Litigation: KEI lawsuit over NIH/Gilead CAR T License Dismissed over Lack of Standing

In an order dated April 11, 2019, Judge Peter J. Messitte granted the NIH’s motion to dismiss for lack of jurisdiction in the lawsuit filed by KEI, which appealed an NIH decision to grant an exclusive license on a CAR T cancer therapy to Gilead. During the licensing process, the NIH refused to disclose the amount of money it was spending on a 77 patient clinical trial, or to include any provisions protecting U.S. residents from prices higher than the median of other high income countries, or to include measures to ensure access in developing countries, or to consider just delaying a license until the NIH had results from its own government-funded clinical trial.

The Judge did not resolve a dispute over whether or not the Bayh-Dole Act somehow eliminates obligations in 40 U.S.C. § 599, as the NIH alleges.

The memorandum opinion is available here. The final order is available here.

(More pleadings on the case here: https://www.keionline.org/kei-v-nih)

Judge Messitte found that while “KEI is an admirable organization that undoubtedly possesses expertise in the issues going to the merits of this case,” KEI lacked organizational and associational standing to sue the NIH over the licensing decision.

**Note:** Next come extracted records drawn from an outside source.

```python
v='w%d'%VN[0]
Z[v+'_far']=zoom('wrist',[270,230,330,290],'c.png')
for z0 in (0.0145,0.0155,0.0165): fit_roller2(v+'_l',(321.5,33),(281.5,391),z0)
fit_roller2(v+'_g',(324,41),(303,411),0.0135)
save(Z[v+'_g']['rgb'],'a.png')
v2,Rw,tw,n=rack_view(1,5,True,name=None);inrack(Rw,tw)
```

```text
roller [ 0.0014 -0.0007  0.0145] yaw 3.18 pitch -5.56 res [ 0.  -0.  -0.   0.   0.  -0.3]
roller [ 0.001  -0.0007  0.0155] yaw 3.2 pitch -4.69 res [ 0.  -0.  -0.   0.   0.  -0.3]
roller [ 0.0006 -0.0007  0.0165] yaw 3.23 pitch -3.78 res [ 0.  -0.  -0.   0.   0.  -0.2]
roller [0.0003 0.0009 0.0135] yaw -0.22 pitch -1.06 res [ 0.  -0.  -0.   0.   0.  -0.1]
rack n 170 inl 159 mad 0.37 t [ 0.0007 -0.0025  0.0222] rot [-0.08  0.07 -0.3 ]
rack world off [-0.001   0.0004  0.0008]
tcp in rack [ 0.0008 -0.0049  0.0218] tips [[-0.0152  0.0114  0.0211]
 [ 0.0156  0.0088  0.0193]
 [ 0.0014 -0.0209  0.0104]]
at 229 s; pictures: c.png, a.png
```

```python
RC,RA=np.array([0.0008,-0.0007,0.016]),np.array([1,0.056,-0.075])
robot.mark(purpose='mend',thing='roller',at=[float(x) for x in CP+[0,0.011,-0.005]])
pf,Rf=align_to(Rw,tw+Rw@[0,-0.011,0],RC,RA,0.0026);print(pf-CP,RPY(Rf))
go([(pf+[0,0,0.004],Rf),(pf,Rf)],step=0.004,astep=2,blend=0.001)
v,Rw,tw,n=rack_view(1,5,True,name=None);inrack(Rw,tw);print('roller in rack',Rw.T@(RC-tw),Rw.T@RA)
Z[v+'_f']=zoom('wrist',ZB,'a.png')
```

Comment by James Love, KEI Director

    Judge Messitte’s decision illustrates how little influence citizens have over the licensing practices of the NIH, despite the putative opportunity to comment on proposed exclusivity licenses, and the policy and objective of the Bayh-Dole Act to “protect the public against nonuse or unreasonable use of inventions.” [35 USC § 200]. While the decision leaves the door open to challenge NIH licensing practices for a different license with different plaintiffs that can demonstrate the requisite harm, the NIH will likely become even more emboldened to ignore criticisms of its lack of transparency and failure to provide provisions to protect the public from excessive and abusive prices. At some point, Congress needs to provide real oversight of the NIH management of the public’s rights in federally-funded inventions.